Eight months after the murder of the Hamas commander, Mahmoud al-Mabhouh, in Dubai, two reports in the last few days present intriguingly contradictory pictures.

First came a Wall Street Journal report on Friday with the headline, “In Global Hunt for Hit Men, Tantalizing Trail Goes Cold.”

The Journal has followed this story more closely than any other US newspaper and this report contained some interesting new information — such as that one of the key suspects, recently using the name Christopher Lockwood, had previously used the identity of a young Israeli soldier, Yehuda Lustig, who was killed during the Yom Kippur War in 1973.

Still, as the headline suggested, investigators were no closer to tracking down Lockwood or any of the other suspects widely assumed to be Israeli Mossad agents. An Israeli who had been arrested in Poland, extradited to Germany and then released on bail in August, swiftly returned to Israel.

The trail has gone cold — but not according to Lt Gen Dahi Khalfan Tamim, the Dubai chief of police. He told The National on Monday that in fact a major suspect was arrested two months ago by a Western country but authorities in that country have requested that no information about the arrest should be made public.

The Abu Dhabi newpaper reported: “The country that arrested the suspect two months ago is not believed to be European.”

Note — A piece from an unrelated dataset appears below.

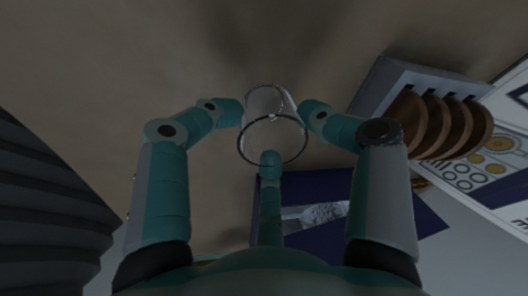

So which Western countries do we already know are involved in the case? The only non-European Western country that suspects are known to have traveled to after the murder is the United States.

A suspect traveling as an Irishman, Evan Dennings, entered the US on January 21, the day after Mabhouh’s body was found. And another suspect traveling with a British passport under the name, Roy Allan Cannon, casually entered the US on February 14, right in the middle of the period when the story was receiving global media attention.

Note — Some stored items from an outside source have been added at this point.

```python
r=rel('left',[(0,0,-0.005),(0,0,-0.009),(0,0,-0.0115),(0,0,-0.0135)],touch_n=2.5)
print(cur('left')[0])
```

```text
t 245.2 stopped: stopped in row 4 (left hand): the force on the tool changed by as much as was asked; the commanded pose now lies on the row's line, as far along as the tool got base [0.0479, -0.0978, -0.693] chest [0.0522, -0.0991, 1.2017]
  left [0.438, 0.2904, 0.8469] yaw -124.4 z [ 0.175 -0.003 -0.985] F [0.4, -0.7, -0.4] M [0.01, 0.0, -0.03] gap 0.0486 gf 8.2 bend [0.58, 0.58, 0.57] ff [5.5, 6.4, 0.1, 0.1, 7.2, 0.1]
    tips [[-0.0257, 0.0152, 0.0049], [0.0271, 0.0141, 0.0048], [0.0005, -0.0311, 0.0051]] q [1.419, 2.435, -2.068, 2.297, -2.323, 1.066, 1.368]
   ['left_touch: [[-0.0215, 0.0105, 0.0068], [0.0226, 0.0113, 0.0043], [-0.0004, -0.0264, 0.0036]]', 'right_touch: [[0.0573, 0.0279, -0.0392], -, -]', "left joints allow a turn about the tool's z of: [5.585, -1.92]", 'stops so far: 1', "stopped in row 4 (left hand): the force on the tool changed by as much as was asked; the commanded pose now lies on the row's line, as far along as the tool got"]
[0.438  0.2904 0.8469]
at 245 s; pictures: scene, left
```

The Journal now reports on these suspects that:

Their passport details showed up in a U.S. border-control system that collects electronic manifests of international flights and screens them against passenger watch lists, according to people familiar with the probe and to investigation documents reviewed by the Journal. That suggested the suspects had boarded planes bound for the U.S. The information was passed to international investigators involved in the case, raising hopes of a capture.

But the U.S. Department of Homeland Security has since said it doesn’t have records of the two suspects in its system.

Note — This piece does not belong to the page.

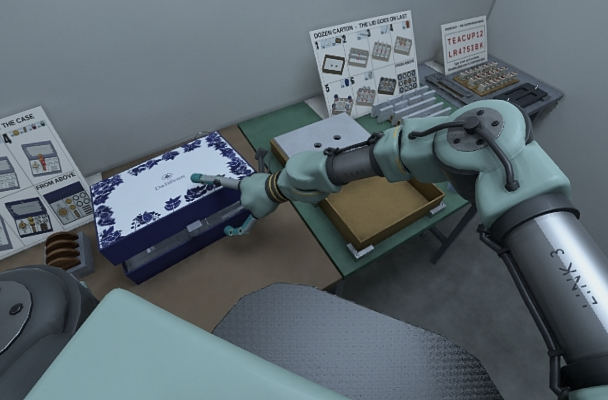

It doesn’t have the records — meaning the records have vanished? Been handed over to a different agency, such as the FBI? Or what?

Something doesn’t add up here.

If it turned out that a suspected murderer who belonged to Mossad was arrested in the US, there’s no doubt that the Obama administration would be in a quandary about how to proceed. The one thing we can sure of is that it would guard its actions with the utmost secrecy.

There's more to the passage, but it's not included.